Moldadas pela vida e pela experiência, são dotadas de uma autonomia e de um mistério que é irresistível para qualquer mancebo que ainda está no princípio da subida.

Como escrevia Balzac sobre Julie, havia nela indecisões, temores, perturbações e tempestades que estão interditos a uma donzela.

A mulher de 40 ou 50 anos dispõe de uma tela mais ampla, de uma paleta mais colorida, sendo capaz de representar todos os papéis precisamente porque os conhece. A mulher de 40 ou 50 anos não é samba de uma nota só.

"A mulher experiente parece dar mais do que a si própria", escreveu Balzac. Frase fulminante de tão bela, que me ficou gravada na memória quando a li pela primeira vez. E que procurei, por todos os meios, confirmar mais tarde. Confirmei.

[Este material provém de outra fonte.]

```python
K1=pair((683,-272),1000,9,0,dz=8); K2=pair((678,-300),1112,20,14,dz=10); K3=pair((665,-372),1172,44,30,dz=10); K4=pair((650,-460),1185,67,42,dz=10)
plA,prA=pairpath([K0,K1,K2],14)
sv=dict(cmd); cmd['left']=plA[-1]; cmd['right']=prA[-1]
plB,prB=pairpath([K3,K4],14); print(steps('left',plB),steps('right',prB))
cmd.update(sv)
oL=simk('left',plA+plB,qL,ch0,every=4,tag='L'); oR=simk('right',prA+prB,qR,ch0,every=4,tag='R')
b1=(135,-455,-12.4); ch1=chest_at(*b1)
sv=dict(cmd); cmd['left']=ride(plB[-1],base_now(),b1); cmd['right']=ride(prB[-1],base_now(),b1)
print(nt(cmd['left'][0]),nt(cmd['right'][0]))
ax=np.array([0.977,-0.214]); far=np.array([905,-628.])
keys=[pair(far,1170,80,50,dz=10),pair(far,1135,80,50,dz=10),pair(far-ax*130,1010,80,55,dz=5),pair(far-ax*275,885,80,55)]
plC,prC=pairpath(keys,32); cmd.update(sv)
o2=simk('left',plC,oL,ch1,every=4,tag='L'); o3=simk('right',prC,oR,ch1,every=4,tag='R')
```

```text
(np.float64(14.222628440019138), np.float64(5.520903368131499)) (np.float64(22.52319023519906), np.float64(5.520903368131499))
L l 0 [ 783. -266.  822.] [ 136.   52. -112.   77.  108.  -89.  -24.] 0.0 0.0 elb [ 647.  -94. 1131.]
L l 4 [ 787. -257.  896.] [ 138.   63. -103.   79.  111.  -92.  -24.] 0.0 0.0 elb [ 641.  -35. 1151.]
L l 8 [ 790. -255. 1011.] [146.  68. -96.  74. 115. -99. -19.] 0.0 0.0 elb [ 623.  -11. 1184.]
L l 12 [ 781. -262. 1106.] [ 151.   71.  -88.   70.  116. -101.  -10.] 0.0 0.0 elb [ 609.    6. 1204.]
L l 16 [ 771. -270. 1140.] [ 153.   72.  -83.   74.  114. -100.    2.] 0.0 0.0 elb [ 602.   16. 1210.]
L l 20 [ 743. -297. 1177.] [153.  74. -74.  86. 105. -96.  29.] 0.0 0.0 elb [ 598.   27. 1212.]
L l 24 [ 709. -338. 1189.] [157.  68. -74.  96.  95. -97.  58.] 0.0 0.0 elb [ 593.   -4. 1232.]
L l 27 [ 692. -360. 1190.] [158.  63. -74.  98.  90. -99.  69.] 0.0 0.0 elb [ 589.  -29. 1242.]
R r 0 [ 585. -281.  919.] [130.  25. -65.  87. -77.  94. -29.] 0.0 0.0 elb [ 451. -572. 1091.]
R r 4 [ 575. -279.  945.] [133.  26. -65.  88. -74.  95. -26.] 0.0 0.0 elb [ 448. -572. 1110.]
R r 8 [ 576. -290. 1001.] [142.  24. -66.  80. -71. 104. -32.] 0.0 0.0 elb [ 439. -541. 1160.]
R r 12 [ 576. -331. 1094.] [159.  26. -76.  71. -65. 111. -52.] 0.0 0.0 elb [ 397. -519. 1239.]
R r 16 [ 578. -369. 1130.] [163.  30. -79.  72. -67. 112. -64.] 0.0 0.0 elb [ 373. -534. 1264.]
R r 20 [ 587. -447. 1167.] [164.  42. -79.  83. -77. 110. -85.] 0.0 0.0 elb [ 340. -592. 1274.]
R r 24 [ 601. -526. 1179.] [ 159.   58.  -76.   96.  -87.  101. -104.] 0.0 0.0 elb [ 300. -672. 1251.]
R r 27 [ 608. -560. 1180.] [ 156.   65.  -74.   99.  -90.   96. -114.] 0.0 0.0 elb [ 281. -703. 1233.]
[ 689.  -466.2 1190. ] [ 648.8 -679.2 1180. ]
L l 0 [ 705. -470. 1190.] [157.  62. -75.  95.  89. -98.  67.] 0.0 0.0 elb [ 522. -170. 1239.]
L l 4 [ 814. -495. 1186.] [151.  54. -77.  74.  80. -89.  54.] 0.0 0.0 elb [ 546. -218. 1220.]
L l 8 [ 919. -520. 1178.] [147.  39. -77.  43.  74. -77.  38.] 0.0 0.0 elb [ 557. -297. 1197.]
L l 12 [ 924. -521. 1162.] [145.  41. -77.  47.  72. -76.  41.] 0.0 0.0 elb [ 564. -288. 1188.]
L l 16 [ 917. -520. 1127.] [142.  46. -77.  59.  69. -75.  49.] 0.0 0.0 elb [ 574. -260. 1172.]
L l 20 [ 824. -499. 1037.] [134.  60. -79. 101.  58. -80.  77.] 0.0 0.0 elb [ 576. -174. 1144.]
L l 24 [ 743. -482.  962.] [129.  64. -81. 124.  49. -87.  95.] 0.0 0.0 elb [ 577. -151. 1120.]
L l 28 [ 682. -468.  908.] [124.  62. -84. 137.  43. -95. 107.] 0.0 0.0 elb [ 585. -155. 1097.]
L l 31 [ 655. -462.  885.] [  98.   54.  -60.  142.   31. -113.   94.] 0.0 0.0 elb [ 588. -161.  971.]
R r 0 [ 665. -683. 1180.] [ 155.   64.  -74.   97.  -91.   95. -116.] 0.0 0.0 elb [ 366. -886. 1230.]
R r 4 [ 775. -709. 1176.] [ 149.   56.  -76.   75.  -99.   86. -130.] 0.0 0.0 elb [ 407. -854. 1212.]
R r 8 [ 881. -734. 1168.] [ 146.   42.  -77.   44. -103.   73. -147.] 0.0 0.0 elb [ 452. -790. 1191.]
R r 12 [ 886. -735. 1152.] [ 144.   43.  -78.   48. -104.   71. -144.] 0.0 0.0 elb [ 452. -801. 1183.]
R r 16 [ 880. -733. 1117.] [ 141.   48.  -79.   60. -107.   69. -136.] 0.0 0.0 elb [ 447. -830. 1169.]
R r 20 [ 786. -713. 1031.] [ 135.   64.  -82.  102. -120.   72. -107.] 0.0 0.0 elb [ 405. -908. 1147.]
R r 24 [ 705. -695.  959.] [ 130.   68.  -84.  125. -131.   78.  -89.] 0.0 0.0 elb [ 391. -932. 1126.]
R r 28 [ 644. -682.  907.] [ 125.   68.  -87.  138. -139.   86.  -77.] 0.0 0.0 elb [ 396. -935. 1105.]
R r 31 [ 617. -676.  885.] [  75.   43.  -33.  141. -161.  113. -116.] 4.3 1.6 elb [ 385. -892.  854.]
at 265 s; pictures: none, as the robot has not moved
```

O filme "A Ideia de Você" não é Balzac. Aliás, o roteiro é bem pobre nos diálogos e só se salva pela presença de Anne Hathaway, uma perfeita balzaquiana que até tem nome francês (Solène). Fato: neste mundo, nada se cria, nada se perde, tudo se transforma.

Como a Julie de Balzac, Solène também teve suas ilusões e desgostos. Aprendeu com ambos: o à-vontade com que habita a própria pele é uma coisa maravilhosa de ver.

E aos 40 anos recebe um novo amor (ou será um amor novo?) com a sabedoria que só uma mulher madura pode ter, mesmo em suas fragilidades e sacrifícios. Como resistir a isso?

Não resistindo –e o rapaz, apesar de ser uma estrela pop e com legiões de fãs a seus pés, percebe de imediato que está na presença de uma mulher real.

Não conto o fim, claro, exceto para lembrar que mulheres reais são difíceis de encontrar. E, uma vez encontradas, difíceis de largar.